Tuesday, March 1, 2011

Don't Tase me Bro


Fuck the Police, that's how we treat 'em, we can buy our way out of jail but we can't buy freedom. Kanye always knows what to say, and always in the most poetic terms.
We all heard about the UF student who was forcibly removed from a lecture, in which he repeatedly yelled "don't tase me bro! Don't tase me!" but was invariably tased anyways- the result of brute authoritarian force? Or merited punishment on a douche lord?
It's up to you, but his infamous quotation sparked a series of viral videos and songs.

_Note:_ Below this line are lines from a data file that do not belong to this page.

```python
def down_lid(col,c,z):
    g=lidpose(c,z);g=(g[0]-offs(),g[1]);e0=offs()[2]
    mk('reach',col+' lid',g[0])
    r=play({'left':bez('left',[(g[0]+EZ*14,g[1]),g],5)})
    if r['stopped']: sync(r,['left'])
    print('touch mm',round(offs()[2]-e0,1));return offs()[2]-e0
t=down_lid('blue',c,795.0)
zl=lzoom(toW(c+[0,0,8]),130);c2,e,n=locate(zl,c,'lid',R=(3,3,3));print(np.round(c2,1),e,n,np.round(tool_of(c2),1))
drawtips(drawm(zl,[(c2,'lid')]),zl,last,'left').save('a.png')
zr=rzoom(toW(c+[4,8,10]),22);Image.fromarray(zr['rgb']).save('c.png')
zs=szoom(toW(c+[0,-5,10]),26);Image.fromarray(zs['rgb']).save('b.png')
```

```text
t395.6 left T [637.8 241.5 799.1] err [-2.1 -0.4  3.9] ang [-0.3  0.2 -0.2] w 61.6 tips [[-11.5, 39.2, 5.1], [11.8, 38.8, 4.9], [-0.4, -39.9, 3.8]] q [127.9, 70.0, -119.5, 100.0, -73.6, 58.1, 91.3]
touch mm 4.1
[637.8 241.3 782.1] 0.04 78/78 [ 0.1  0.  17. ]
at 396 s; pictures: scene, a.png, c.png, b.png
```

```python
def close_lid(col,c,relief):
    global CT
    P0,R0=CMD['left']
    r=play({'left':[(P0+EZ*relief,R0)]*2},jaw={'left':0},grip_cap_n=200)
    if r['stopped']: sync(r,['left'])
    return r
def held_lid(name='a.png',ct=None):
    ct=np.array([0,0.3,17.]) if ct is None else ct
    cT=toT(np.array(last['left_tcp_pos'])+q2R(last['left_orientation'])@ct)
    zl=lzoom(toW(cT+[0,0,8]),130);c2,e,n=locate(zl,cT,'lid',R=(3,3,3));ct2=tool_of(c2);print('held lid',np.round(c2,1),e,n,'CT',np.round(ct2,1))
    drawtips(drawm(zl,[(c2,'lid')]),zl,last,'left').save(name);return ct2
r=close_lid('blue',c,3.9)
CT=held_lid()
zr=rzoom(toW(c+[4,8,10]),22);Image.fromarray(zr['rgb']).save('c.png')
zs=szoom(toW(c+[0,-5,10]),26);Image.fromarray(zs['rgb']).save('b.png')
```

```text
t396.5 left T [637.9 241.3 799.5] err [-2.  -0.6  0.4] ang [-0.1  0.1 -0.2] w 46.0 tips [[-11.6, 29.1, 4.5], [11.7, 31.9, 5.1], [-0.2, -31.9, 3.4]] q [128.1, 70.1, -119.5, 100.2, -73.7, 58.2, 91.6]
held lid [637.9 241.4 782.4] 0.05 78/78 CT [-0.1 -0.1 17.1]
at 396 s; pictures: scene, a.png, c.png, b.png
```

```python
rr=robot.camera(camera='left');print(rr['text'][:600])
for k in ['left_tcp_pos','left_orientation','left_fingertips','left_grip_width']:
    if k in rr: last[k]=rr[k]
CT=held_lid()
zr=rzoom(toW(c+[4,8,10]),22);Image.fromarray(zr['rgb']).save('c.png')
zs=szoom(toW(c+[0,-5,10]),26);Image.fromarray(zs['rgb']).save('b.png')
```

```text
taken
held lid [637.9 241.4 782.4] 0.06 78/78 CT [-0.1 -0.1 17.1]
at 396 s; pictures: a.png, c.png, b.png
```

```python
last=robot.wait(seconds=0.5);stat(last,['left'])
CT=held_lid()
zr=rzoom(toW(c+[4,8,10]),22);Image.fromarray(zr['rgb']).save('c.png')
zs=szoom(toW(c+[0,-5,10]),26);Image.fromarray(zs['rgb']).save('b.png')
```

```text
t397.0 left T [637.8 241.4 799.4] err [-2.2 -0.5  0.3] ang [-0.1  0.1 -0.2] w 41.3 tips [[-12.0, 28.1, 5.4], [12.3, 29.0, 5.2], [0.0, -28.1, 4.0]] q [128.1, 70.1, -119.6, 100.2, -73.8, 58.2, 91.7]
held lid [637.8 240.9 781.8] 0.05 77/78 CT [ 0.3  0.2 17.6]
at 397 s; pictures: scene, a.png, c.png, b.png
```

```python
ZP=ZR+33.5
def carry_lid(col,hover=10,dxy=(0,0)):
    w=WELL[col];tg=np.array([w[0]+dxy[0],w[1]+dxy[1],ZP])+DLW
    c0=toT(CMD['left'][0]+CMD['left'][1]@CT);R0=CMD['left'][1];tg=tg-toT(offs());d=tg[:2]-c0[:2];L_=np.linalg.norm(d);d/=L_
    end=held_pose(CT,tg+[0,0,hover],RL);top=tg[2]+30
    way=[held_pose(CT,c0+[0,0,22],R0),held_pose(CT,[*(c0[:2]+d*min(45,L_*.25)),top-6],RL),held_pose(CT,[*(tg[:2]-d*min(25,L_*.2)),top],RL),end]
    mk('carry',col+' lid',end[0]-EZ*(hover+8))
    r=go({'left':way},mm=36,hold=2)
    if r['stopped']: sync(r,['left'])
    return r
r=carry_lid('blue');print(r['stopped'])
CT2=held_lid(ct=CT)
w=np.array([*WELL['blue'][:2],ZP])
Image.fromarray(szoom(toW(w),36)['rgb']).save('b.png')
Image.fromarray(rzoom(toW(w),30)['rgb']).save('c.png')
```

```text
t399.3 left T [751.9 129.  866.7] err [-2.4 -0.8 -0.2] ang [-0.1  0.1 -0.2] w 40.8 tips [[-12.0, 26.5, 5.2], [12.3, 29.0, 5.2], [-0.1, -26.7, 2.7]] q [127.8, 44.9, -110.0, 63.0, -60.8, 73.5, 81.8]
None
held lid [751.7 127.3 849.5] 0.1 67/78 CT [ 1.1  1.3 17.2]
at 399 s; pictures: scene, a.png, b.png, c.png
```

Regardless, the issue of whether or not to fight the man, or endure a tasing is an ongoing question.
In this painting by Francisco Goya he demonstrates the lifelong human battle between freedom, independence, and well...men with guns. This painting called "The Shootings of May Third 1808" commemorates the Spanish resistance to Napoleon's army.
Here's looking at all the tased bros and those who'll apologize, but just won't take off their sunglasses.

gin and juice

Oh yeah baby, Rafiki and his drank. The African safari just wouldn't be the same without getting a little tipsy up in this club. Slow your roll, and enjoy the ride.

On a different note, Disney's "The Lion King" is the highest grossing 2D animated film of all time in the United States. Also, it won two Academy Awards and Golden Globe Awards. Simba must be glowing with pride...that little s.o.b., in the words of Charlie Sheen-he wasn't even trying!!!!!